不论是谁,这才有了他的传说。
在他看来索然无味的比赛,但在众位弟子眼里却是津津有味,甚至被调侃成十年难得一遇的盛宴,可能是无暇山**静了,真的**静,过百年像过十年,年复一年,日复一日从未变过。
唯有正邪大战之际,波动较大,战争总是会有无妄之灾,会有生死离别,若可以,他希望不要再发生如此灾难。
夏枯草趴的累了,就自己逗鸟玩,逗蛐蛐玩。
石寒水走出门去,就见夏枯草赤着脚在他的池塘里摸鱼玩,她把裙摆挽成了一个麻花,小腿肚子都露了出来,广袖被她乱七八糟的塞在肩膀处,膀子都快露出来了,她疯着笑着,仿佛鱼儿跟她对话一般喋喋不休的自顾自聊天。
石寒水沉眸,和他在一处她是太孤寂了吗?
夏枯草见到远处的石寒水,吓得把手中的鱼一抛,噗通,鱼扎进水中,声响很大,他抬起头就和夏枯草那畏畏缩缩闪躲的眼神对上了。
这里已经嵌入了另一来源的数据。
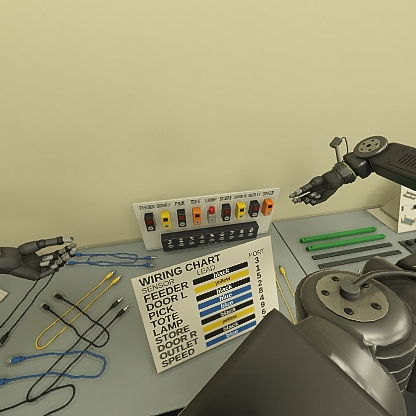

夏枯草赶紧放下那挽成麻花的裙摆,从水里起了身,赤着脚,水哒哒的跑向了石寒水,灿烂着笑着掩饰尴尬,十分委婉的叫了一声:“师父!”
石寒水看了看她的模样道:“去把鞋子穿好,我在训练场等你。”
“噢!”夏枯草不知师父是何意,但马上答应着去了,之前一直都是振敞君教她,师父今天怎么有兴致,是要看她学的成果如何,还是要教她?
喜忧参半,她确实资质不高,所学不多,师父大概会失望吧,不过如果师父肯教她就另当别论了,她撑死也要学的很好。
夏枯草穿好鞋,屁颠屁颠的去了训练场,石寒水背对着她而立,夏枯草站在石寒水身后喊了声:“师父。”
手中拿着她的那把桃木剑,石寒水扭过身来,看了她一眼,走到一边道:“振敞君教你的东西可熟了?现在重温一遍。”
夏枯草边点头边噘嘴,果然是来检查功课的,不过手心有些紧张,出了点小汗,夏枯草右手握紧桃木剑,闭上眼睛,回忆了一番师兄所教的几个动作。
便按照所学将姿势连成串在石寒水面前演练了一番,石寒水并未打断她,待她将全部动作做完毕,收了剑,石寒水才道:“力道不够,弧度不够圆润,例如红鹰展翅,你再做一遍。”
夏枯草便把红鹰展翅这一招从头到尾分解再做一遍,石寒水口头喊了两遍:“手腕端平,手腕端平。”